Open the matching Securities Prep practice route for timed mocks, topic drills, progress tracking, explanations, and the full question bank.

Topic snapshot

ItemDetail
ExamFINRA Series 23
Official topicFunction 3 — Supervision of Retail and Institutional Customer-Related Activities
Blueprint weighting12%
Questions on this page10

Sample questions

Question 1

A general securities principal is asked to approve a retail webinar deck for first use that afternoon. The firm’s approved webinar platform will record and archive the invitation, final deck, and live session automatically, and the webinar has already been classified as a retail communication. One slide states: “Our tactical income strategy is built to deliver 7%-9% annually. Clients who follow our allocation discipline should avoid meaningful losses even in volatile markets.” What is the primary red flag the principal should identify before approving the presentation?

  • A. The term tactical may confuse some retail investors.
  • B. Same-day submission limits the principal’s review time.
  • C. Promissory claims imply assured returns and protection from losses.
  • D. The 7%-9% range lacks documented support in the slide.

Best answer: C

Explanation: The slide is misleading because it suggests expected annual returns and loss avoidance, which makes the communication promissory and unbalanced.

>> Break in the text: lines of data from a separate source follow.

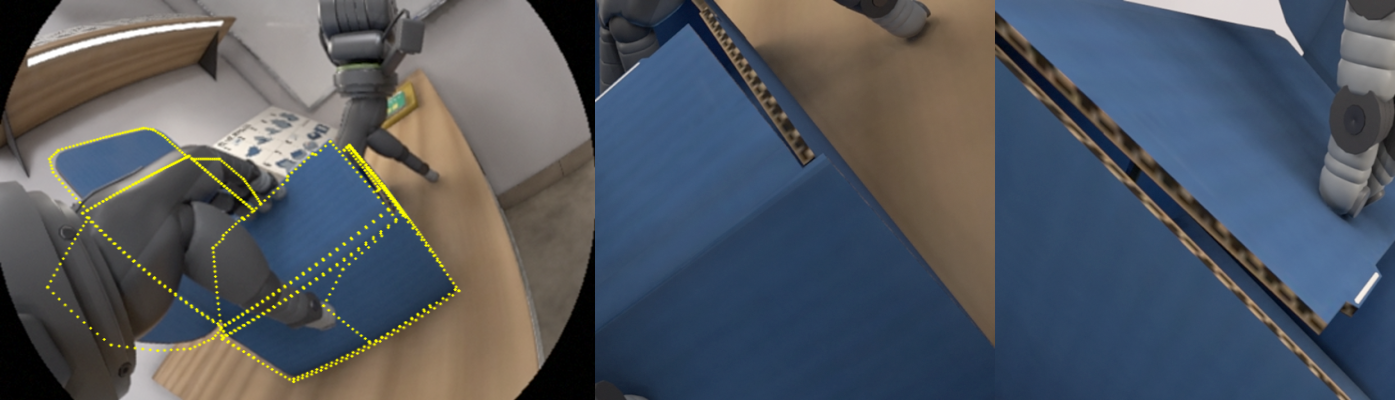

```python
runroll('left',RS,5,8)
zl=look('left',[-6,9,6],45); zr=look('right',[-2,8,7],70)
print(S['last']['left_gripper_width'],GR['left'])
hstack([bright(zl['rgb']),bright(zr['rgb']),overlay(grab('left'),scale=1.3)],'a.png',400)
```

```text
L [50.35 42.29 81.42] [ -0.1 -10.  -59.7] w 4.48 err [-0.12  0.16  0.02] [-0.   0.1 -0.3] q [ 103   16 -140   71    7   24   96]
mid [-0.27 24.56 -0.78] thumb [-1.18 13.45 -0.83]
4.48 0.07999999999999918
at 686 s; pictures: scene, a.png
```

The primary issue is the content of the slide, not the workflow. Saying a strategy is “built to deliver” a return range and that clients “should avoid meaningful losses” implies predictable performance and downside protection, making the presentation promissory and misleading.

Customer communications must be fair, balanced, and not misleading. Here, the principal’s biggest red flag is language that suggests a retail investor can expect a specific annual return and avoid meaningful losses by following the strategy. That kind of phrasing overstates certainty, minimizes risk, and can be viewed as promissory or exaggerated.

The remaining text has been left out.